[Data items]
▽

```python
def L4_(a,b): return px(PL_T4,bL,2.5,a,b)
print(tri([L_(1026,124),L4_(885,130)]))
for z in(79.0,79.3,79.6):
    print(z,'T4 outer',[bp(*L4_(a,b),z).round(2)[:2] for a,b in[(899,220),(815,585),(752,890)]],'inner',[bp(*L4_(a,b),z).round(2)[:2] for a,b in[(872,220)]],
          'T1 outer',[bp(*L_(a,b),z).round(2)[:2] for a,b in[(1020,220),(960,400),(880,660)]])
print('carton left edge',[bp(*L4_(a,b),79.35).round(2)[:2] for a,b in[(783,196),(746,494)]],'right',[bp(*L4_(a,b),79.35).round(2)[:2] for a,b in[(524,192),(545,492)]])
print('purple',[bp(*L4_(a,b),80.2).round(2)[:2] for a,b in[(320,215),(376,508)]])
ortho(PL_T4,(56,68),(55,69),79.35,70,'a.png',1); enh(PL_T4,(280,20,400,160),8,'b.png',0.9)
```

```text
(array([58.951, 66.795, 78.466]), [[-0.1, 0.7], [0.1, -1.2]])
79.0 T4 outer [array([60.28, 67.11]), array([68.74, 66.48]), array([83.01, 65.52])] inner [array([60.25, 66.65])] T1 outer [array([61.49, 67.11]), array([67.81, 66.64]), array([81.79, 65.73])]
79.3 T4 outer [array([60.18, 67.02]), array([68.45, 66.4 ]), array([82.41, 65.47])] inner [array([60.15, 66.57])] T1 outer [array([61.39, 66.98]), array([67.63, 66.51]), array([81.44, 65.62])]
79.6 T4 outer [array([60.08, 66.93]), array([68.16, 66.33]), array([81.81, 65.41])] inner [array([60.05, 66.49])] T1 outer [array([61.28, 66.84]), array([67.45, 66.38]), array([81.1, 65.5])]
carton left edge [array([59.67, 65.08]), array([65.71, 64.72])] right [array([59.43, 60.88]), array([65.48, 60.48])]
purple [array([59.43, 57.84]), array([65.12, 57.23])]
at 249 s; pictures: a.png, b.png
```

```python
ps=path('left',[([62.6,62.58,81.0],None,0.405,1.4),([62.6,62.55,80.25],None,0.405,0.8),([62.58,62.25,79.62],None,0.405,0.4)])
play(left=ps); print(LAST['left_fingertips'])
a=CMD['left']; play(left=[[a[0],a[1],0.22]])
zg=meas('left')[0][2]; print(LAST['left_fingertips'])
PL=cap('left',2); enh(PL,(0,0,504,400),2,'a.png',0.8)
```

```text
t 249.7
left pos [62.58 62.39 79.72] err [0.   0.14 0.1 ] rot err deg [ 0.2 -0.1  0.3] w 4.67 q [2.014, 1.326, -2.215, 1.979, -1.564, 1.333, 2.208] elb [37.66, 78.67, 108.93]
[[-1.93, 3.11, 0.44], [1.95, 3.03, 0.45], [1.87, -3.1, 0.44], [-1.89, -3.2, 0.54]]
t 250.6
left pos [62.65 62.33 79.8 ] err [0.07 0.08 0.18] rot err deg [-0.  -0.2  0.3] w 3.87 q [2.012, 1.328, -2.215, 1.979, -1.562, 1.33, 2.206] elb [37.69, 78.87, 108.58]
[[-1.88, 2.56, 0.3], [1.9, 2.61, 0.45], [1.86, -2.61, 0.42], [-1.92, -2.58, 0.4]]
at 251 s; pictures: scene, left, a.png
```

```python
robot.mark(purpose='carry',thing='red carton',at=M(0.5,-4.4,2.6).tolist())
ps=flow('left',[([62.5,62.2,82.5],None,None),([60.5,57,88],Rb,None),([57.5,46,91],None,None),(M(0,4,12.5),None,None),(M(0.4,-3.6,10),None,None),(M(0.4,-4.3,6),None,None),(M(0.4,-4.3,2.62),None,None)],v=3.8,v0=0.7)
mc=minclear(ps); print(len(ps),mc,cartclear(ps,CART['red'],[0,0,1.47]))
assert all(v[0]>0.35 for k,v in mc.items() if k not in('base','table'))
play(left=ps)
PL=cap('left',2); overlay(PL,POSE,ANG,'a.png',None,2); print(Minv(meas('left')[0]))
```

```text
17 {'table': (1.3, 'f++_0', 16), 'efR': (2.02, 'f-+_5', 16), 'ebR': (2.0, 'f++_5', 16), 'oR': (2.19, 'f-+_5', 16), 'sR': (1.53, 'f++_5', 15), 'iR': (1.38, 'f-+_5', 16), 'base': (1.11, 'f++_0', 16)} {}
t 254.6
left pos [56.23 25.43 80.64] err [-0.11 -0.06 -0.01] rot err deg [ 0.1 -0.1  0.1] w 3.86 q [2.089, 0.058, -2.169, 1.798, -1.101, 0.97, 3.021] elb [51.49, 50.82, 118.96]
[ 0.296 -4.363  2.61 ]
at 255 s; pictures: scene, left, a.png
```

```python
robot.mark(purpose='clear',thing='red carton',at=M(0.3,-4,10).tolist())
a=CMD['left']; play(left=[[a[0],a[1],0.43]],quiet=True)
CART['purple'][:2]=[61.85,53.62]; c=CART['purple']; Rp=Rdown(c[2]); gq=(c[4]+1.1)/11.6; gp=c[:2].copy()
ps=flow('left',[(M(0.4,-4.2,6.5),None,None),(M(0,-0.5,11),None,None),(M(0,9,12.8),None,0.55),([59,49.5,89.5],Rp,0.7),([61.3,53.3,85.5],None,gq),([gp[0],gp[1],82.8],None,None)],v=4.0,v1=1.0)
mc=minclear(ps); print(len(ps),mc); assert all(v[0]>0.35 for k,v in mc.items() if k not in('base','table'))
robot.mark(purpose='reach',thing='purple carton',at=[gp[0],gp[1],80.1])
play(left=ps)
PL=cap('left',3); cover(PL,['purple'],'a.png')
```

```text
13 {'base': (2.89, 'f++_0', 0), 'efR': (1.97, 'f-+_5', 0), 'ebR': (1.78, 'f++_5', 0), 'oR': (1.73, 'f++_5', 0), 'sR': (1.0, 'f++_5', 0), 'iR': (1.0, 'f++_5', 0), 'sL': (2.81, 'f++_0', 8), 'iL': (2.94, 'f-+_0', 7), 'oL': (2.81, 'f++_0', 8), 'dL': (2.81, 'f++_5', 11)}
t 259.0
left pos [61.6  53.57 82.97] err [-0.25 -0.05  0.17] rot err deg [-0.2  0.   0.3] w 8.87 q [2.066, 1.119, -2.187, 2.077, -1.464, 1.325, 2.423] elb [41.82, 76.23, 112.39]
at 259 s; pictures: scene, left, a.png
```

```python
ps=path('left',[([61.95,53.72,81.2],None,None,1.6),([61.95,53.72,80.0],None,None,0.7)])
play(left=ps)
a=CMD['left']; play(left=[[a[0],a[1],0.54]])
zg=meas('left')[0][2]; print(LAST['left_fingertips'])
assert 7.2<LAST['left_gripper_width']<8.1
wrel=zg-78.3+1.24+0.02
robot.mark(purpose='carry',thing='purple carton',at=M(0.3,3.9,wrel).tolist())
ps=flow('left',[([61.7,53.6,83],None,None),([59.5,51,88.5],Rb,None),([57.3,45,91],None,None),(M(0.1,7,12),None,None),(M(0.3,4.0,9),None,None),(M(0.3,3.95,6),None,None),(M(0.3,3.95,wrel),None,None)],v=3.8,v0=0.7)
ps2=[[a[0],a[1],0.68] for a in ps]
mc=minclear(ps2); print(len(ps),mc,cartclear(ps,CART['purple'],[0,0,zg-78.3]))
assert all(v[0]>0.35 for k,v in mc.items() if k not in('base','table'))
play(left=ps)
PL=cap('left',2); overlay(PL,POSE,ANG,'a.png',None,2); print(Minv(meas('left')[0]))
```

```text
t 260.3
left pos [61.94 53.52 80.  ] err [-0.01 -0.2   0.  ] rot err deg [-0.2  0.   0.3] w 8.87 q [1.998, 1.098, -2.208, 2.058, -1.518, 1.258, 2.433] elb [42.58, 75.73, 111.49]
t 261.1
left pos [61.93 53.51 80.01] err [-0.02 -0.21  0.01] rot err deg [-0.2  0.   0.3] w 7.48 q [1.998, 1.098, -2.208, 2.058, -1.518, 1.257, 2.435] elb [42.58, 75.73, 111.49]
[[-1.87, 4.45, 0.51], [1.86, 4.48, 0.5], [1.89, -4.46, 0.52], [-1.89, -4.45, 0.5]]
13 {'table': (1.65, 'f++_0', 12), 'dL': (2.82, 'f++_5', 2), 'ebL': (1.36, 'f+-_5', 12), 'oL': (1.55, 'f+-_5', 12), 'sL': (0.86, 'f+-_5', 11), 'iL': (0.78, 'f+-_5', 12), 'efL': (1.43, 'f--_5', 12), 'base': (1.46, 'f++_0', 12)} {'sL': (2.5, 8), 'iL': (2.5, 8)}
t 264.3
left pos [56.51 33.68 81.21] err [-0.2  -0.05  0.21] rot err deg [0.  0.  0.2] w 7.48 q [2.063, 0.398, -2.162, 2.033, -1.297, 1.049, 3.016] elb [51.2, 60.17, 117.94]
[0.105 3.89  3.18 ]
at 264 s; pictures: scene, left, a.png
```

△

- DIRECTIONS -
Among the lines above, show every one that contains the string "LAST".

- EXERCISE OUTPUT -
play(left=ps); print(LAST['left_fingertips'])
zg=meas('left')[0][2]; print(LAST['left_fingertips'])
zg=meas('left')[0][2]; print(LAST['left_fingertips'])
assert 7.2<LAST['left_gripper_width']<8.1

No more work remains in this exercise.